Tributes also poured in from the Ontario Federation of Agriculture, the National Farmers Union and the Canadian Foodgrains Bank.
Named an officer in the Order of Canada in 1987, Whelan was cited as “The Great Canadian Farmer” who “turned Canada into a country known the world over for the efficient production of top-quality food” and “devoted himself to the cause of worldwide hunger through long-term agricultural improvement in developing countries.”
“He was very engaged with the international scene,” said Jim Cornelius, executive director of the Canadian Foodgrains Bank, who remembers lots of good conversations with the former minister about both Canadian and international agriculture.
“He was a real friend of the food grains bank,” said Cornelius. “We had an ongoing relationship where he would call up or send notes when he thought something should be done differently.”

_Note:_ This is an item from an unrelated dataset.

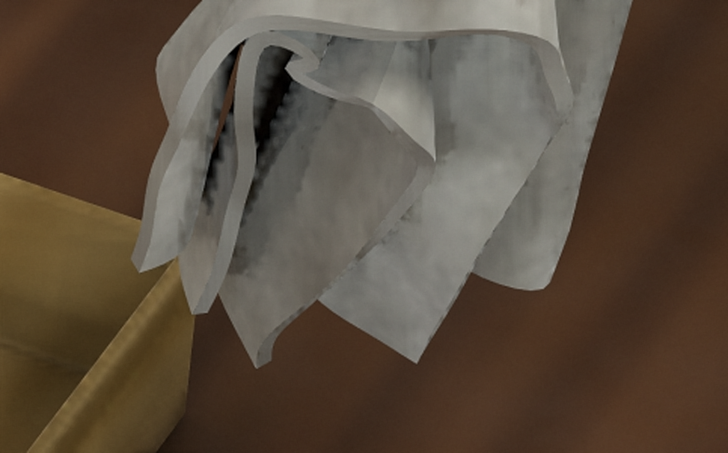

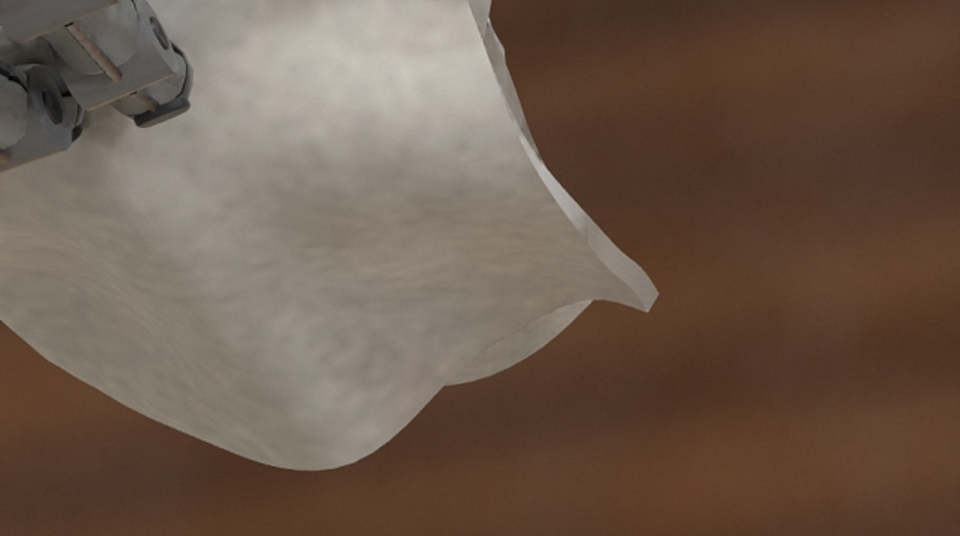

Whelan’s political career in southwestern Ontario began on a local school board in 1945 and on the council of Anderdon Township in 1949. As a farmer, he served as president of the Harrow Farmers’ Co-operative, as a director with the United Co-operative Board and Co-operators Insurance Association, and as a founding member of the Ontario Winter Wheat Producer Marketing Board.
He first came to the House of Commons in 1962 as the Liberal MP for Essex South, during John Diefenbaker’s Progressive Conservative administration.